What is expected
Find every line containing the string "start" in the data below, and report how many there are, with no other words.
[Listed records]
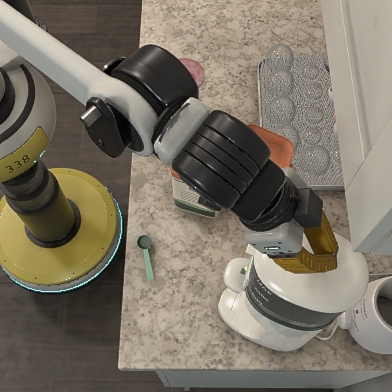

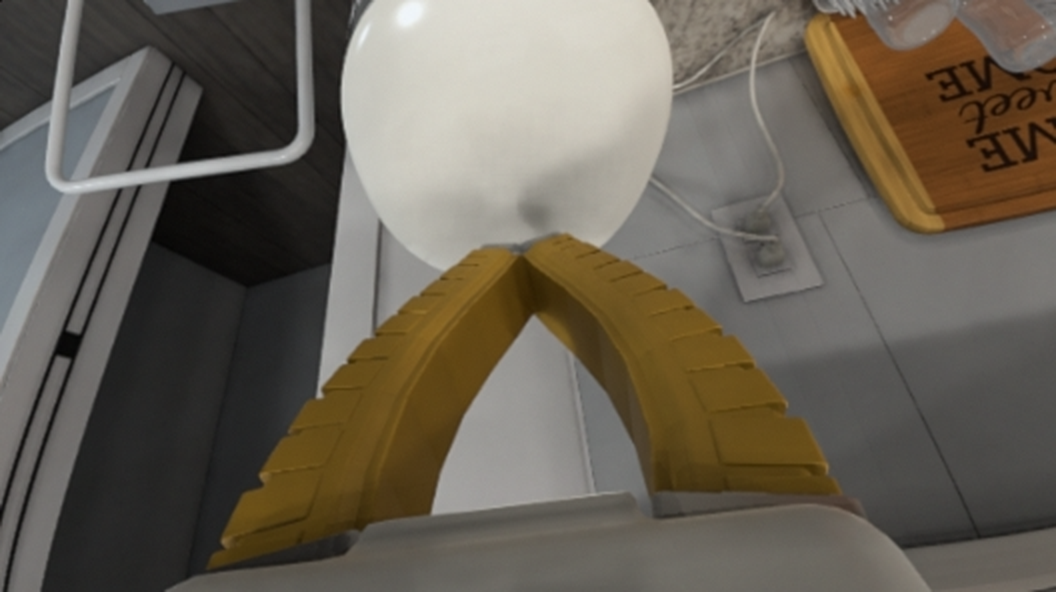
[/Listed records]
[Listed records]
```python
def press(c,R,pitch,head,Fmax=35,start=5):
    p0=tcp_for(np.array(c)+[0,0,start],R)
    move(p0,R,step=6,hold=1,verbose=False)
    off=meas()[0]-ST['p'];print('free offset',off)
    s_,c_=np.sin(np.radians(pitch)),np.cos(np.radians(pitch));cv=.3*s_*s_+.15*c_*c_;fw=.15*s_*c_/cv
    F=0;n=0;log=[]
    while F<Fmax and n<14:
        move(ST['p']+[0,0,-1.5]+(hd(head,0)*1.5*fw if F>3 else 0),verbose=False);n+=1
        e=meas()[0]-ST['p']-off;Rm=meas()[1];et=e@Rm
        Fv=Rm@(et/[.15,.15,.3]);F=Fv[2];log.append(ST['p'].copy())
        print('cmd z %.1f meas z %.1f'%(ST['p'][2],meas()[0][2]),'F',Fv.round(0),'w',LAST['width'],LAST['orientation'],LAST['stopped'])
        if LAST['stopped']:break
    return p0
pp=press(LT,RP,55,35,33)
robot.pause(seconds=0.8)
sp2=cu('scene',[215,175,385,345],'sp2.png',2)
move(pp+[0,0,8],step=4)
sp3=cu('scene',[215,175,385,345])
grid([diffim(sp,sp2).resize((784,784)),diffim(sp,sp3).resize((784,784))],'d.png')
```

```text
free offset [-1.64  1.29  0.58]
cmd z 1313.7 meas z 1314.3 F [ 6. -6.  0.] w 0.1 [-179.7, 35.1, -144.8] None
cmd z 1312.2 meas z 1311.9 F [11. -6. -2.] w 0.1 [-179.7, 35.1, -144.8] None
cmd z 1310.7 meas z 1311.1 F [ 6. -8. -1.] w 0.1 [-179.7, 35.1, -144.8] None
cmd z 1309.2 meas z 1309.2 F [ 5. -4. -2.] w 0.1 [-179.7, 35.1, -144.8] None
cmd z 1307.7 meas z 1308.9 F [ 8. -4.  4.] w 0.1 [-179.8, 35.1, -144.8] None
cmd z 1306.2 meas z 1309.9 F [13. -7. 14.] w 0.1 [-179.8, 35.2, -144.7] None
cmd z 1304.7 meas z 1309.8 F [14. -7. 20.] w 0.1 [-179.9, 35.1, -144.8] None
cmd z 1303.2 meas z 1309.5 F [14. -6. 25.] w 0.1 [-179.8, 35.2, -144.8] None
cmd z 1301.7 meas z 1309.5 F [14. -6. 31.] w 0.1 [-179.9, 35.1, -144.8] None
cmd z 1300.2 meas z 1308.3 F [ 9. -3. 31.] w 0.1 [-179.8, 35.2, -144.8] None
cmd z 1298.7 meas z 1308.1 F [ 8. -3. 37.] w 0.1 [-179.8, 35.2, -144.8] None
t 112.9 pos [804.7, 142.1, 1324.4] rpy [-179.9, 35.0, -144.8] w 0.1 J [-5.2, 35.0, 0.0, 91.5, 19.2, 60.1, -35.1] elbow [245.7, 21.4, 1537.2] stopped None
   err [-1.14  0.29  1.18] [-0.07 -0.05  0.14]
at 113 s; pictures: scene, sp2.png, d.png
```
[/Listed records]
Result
2